What Can I Do For My Lungs After COVID

Expert advice on breathing better after a COVID-19 infection.

4 min read

COVID has a wide range of symptoms, but one of the most prevalent is shortness of breath. Unfortunately, even mild cases can linger for weeks or months (known as “long COVID”) or cause after-effects that continue to plague the respiratory system long after the virus is no longer present. These creeping post-COVID symptoms should always be reported to your doctor, as they may continue to cause long-term health issues and affect your quality of life.

Want to know more about COVID’s impact on lungs? Want ways to breathe better? Read on.

What effect does COVID have on the lungs?

Severe coronavirus cases can cause viral pneumonia, in which one or both lungs is infected, causing them to become inflamed and filled with fluid. Pneumonia can be treated and typically abates within a matter of weeks, but can damage your lungs, leaving them weakened and more susceptible to other infections after COVID-19. Patients may also experience COVID-related bronchitis or even sepsis, an infection of the blood that causes tissue damage.

What are the symptoms that may persist after coronavirus infection?

One study found that one-in-five COVID-19 patients reported lasting symptoms after having the coronavirus. These include shortness of breath, excessive tiredness and fatigue, and lingering loss of taste and smell.

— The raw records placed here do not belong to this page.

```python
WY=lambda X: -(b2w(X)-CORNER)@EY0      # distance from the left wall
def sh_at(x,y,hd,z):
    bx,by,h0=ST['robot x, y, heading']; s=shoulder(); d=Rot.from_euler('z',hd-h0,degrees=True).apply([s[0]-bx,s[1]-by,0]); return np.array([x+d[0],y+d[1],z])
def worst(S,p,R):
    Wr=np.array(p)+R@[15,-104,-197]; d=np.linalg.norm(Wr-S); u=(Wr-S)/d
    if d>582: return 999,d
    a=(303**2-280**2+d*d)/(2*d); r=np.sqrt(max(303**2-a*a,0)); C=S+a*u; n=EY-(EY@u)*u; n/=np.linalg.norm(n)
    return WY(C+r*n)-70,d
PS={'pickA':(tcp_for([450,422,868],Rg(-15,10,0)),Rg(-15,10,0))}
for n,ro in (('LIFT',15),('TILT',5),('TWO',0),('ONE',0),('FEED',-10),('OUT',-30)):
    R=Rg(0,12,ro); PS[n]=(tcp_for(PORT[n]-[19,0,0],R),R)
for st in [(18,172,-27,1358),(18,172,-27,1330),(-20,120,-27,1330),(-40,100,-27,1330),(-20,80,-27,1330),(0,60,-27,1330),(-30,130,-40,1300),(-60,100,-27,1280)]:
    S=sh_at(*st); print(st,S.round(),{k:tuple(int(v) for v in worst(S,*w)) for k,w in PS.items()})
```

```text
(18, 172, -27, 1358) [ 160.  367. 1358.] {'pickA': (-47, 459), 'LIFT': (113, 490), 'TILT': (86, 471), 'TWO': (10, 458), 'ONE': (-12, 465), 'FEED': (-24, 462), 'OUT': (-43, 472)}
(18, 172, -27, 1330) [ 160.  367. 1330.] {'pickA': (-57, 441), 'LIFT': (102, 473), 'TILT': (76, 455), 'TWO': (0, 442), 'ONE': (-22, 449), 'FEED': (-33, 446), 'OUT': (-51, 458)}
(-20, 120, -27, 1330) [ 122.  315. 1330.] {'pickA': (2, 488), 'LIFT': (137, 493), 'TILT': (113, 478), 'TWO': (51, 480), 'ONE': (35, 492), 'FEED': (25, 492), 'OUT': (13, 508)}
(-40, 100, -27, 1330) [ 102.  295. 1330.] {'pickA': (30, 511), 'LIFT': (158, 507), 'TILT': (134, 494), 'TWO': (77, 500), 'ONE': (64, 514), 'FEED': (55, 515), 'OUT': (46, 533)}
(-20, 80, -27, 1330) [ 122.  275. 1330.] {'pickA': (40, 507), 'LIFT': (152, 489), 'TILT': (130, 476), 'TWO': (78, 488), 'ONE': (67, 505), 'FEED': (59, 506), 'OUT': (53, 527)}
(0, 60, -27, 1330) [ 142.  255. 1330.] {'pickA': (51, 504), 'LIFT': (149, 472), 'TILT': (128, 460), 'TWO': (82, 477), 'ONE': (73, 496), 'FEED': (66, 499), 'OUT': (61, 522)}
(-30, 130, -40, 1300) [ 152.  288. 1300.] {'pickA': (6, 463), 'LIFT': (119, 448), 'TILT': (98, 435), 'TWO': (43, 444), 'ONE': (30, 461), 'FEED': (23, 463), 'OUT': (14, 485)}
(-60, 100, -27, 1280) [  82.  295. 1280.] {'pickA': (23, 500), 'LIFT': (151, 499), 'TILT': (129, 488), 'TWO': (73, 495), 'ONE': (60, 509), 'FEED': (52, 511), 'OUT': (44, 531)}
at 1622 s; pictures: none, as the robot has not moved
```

These persistent symptoms are most common in people who are over the age of 50, but can affect patients of all ages.

How can the source of post-COVID symptoms be diagnosed?

Diagnosis will depend on the condition and symptoms being exhibited after COVID. An x-ray may show lung inflammation, one of the common residual symptoms of the coronavirus. A CT scan of the chest should be performed if you are experiencing persistent severe shortness of breath.

What will be seen on the CT scan if COVID has affected lung health?

If you are experiencing difficulty breathing or other respiratory issues following the coronavirus, a scan may show scar tissue and signs of chronic inflammation and decreased lung capacity. A CT chest scan after severe coronavirus may reveal excessive scarring of lung tissue and significantly impeded lung capacity.

What can I do to strengthen my lungs after COVID?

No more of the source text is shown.